Preparatevi al peggio: Gino Cecchettin inizia il tour per propagandare il libro sulla povera Giulia: ovviamente la prima ospitata dal solito Fabio Fazio

tratto da Il Tempo

Grande attesa per la nuova puntata di Che Tempo Che Fa. Stasera Fabio Fazio ospiterà nel suo salotto Chiara Ferragni, che probabilmente parlerà delle indagini e forse risponderà alle voci di rottura con Fedez. Ma non solo. Nella scaletta del programma spunta anche il nome di Gino Cecchettin, il papà di Giulia, la ragazza veneta prima scomparsa insieme al fidanzato Filippo Turetta e poi ritrovata senza vita perché uccisa brutalmente dallo stesso. Dal 5 marzo arriverà in tutte le librerie “Cara Giulia. Quello che ho imparato da mia figlia”, il volume che il padre ha dedicato alla terribile storia della figlia 22enne. Mentre niente filtra sul suo intervento nello studio del Nove, il Corriere della Sera ha pubblicato un estratto del libro.

Gino parla alla figlia uccisa e ricorda la moglie, morta l’anno prima di cancro. Due dolori e due mancanze che sono molto peggio di un pugno allo stomaco. Come ricordato già nella precedente partecipazione a Che Tempo Che Fa, l’uomo nel libro parte dal legame e dal vero amore provato per la consorte, Monica: “Cosa fosse il vero amore me l’ha insegnato Monica, nel periodo in cui si è ammalata. La prima volta nel 2016 abbiamo combattuto insieme e ce l’abbiamo fatta. Ma la seconda, nel 2019, è stata fatale. «Scusami» mi ha detto un giorno, «quando ci siamo messi assieme non sapevo che mi sarei ammalata. Scusami per tutto questo» Sentirselo dire è stata la cosa più vicina alla santità che io conosca”, ha raccontato.
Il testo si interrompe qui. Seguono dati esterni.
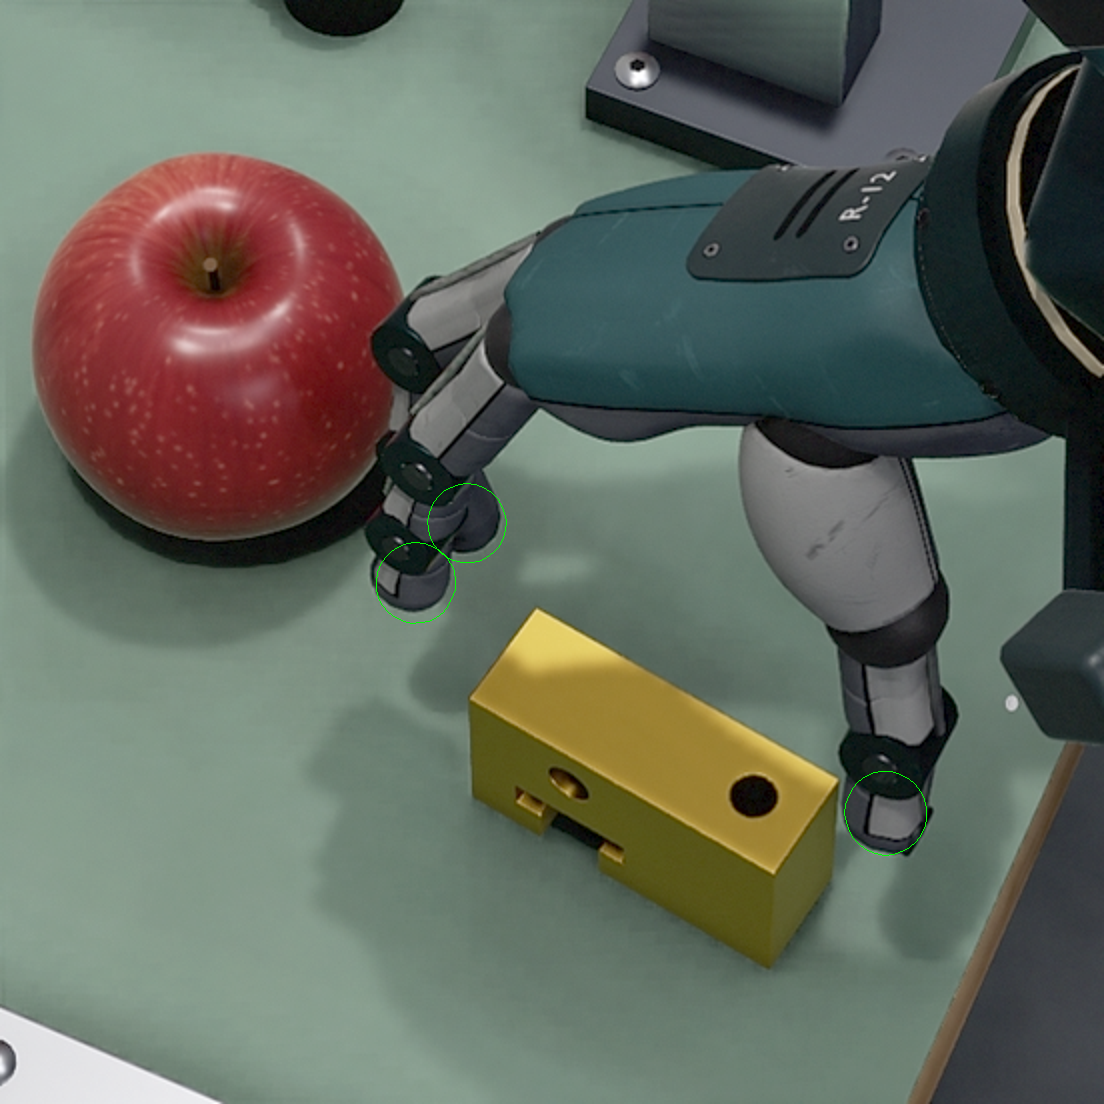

Tanto il dolore, forte l’incapacità di contrastare la quotidianità e i doveri. Ma Gino Cecchettin ha sempre un messaggio di speranza: “Ricordo esattamente la sera in cui c’è stato il cambiamento, la svolta. È successo la prima volta in cui abbiamo parlato della mamma col sorriso e non con tristezza. Abbiamo ricordato qualcosa di bello di lei senza piangere e ho pensato che quello era il punto d’arrivo di un percorso”, ha confessato, come se si rivolgesse direttamente alla sua Giulia. E lo stesso grado di serenità spera di raggiungerlo nonostante la tragedia della figlia, che ha cessato di vivere per un atto di rabbia irrefrenabile di un coetaneo. “E fra qualche anno penserò proprio a questo, alla gioia che ci hai portato in casa e che supererà il dolore senza fiato che provo in questo momento, proprio ora, mentre sto scrivendo. Perché allora ricorderò solo i momenti più belli e li vivrò con orgoglio, pensando che tu sei stata mia figlia e che ho avuto il privilegio di essere tuo padre. Ma ci vorrà ancora del tempo, Giulia”, ha ammesso.

Nell’anticipazione pubblicata dal quotidiano non manca la narrazione di un momento di aspra sofferenza. Gino Cecchettin, riportando le sensazioni di una visita alla tomba della moglie, ha narrato di aver compreso in quel momento che mai più niente sarebbe tornato uguale: “«Io non ti vedrò mai più» continuavo a ripetermi, «non ti vedrò mai più, né mai più sentirò le tue battute, né sentirò mai più la tua mano carezzarmi la testa mentre mangiamo […]». Quel sabato pomeriggio, davanti alla tomba della mamma, a un certo punto non ho più resistito e ho iniziato a piangere. Non riuscivo a smettere. Non avevo mai pianto così in vita mia, nemmeno da bambino. Ho buttato fuori tutto quello che avevo dentro”, si legge.

COMMENTO DI ANDREA TOSATTO DA FACEBOOK

Io scrivo libri e penso di essere abbastanza veloce nella scrittura.
Considerando che il Manzoni che era un perfezionista impiegò quindici anni per completare i Promessi Sposi e che il tempo medio per scrivere un libro di 200 pagine varia da diversi mesi a un anno, considerando che serve tempo per correggere la bozza, per il progetto grafico di copertina e per la stampa, considerando che l’opera prima di Cecchettin verrà presentata il 5 di Marzo e che sua figlia è stata uccisa l’11 di Novembre, viene da chiedersi: “O Gino, ma quando cazzo hai cominciato a scrivere questo libro?